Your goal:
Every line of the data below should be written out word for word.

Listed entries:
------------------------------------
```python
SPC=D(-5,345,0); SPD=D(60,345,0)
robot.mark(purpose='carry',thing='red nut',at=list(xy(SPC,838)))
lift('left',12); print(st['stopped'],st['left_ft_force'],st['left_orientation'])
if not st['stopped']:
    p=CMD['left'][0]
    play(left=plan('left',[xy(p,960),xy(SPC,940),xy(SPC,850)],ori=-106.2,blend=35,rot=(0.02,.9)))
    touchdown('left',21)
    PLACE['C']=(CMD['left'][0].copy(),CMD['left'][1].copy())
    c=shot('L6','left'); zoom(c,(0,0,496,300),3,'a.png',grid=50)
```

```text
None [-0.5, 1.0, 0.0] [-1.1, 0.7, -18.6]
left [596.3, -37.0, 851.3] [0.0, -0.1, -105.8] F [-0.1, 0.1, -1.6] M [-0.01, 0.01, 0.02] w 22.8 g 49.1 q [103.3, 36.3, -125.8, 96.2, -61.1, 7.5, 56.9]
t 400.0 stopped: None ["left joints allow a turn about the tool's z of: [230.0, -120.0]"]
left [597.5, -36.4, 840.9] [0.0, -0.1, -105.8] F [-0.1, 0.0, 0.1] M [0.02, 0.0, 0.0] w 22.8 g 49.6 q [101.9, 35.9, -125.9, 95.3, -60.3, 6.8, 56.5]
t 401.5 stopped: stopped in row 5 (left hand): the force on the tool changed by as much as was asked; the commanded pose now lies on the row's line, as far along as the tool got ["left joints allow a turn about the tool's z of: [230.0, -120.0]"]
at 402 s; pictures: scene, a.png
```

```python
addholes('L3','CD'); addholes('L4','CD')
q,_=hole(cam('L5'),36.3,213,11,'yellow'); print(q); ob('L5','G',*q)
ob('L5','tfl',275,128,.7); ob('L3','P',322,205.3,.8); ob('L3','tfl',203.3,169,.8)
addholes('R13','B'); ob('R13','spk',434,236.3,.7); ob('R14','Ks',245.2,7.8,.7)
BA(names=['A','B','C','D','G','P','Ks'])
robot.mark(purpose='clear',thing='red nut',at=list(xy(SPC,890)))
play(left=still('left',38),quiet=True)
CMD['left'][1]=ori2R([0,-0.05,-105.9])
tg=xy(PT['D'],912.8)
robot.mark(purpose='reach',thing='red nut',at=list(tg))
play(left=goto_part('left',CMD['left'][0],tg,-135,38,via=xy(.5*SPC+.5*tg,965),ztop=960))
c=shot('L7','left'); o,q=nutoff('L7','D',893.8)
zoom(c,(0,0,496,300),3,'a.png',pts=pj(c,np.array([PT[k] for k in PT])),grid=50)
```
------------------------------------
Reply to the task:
```python
SPC=D(-5,345,0); SPD=D(60,345,0)
robot.mark(purpose='carry',thing='red nut',at=list(xy(SPC,838)))
lift('left',12); print(st['stopped'],st['left_ft_force'],st['left_orientation'])
if not st['stopped']:
    p=CMD['left'][0]
    play(left=plan('left',[xy(p,960),xy(SPC,940),xy(SPC,850)],ori=-106.2,blend=35,rot=(0.02,.9)))
    touchdown('left',21)
    PLACE['C']=(CMD['left'][0].copy(),CMD['left'][1].copy())
    c=shot('L6','left'); zoom(c,(0,0,496,300),3,'a.png',grid=50)
```

```text
None [-0.5, 1.0, 0.0] [-1.1, 0.7, -18.6]
left [596.3, -37.0, 851.3] [0.0, -0.1, -105.8] F [-0.1, 0.1, -1.6] M [-0.01, 0.01, 0.02] w 22.8 g 49.1 q [103.3, 36.3, -125.8, 96.2, -61.1, 7.5, 56.9]
t 400.0 stopped: None ["left joints allow a turn about the tool's z of: [230.0, -120.0]"]
left [597.5, -36.4, 840.9] [0.0, -0.1, -105.8] F [-0.1, 0.0, 0.1] M [0.02, 0.0, 0.0] w 22.8 g 49.6 q [101.9, 35.9, -125.9, 95.3, -60.3, 6.8, 56.5]
t 401.5 stopped: stopped in row 5 (left hand): the force on the tool changed by as much as was asked; the commanded pose now lies on the row's line, as far along as the tool got ["left joints allow a turn about the tool's z of: [230.0, -120.0]"]
at 402 s; pictures: scene, a.png
```

```python
addholes('L3','CD'); addholes('L4','CD')
q,_=hole(cam('L5'),36.3,213,11,'yellow'); print(q); ob('L5','G',*q)
ob('L5','tfl',275,128,.7); ob('L3','P',322,205.3,.8); ob('L3','tfl',203.3,169,.8)
addholes('R13','B'); ob('R13','spk',434,236.3,.7); ob('R14','Ks',245.2,7.8,.7)
BA(names=['A','B','C','D','G','P','Ks'])
robot.mark(purpose='clear',thing='red nut',at=list(xy(SPC,890)))
play(left=still('left',38),quiet=True)
CMD['left'][1]=ori2R([0,-0.05,-105.9])
tg=xy(PT['D'],912.8)
robot.mark(purpose='reach',thing='red nut',at=list(tg))
play(left=goto_part('left',CMD['left'][0],tg,-135,38,via=xy(.5*SPC+.5*tg,965),ztop=960))
c=shot('L7','left'); o,q=nutoff('L7','D',893.8)
zoom(c,(0,0,496,300),3,'a.png',pts=pj(c,np.array([PT[k] for k in PT])),grid=50)
```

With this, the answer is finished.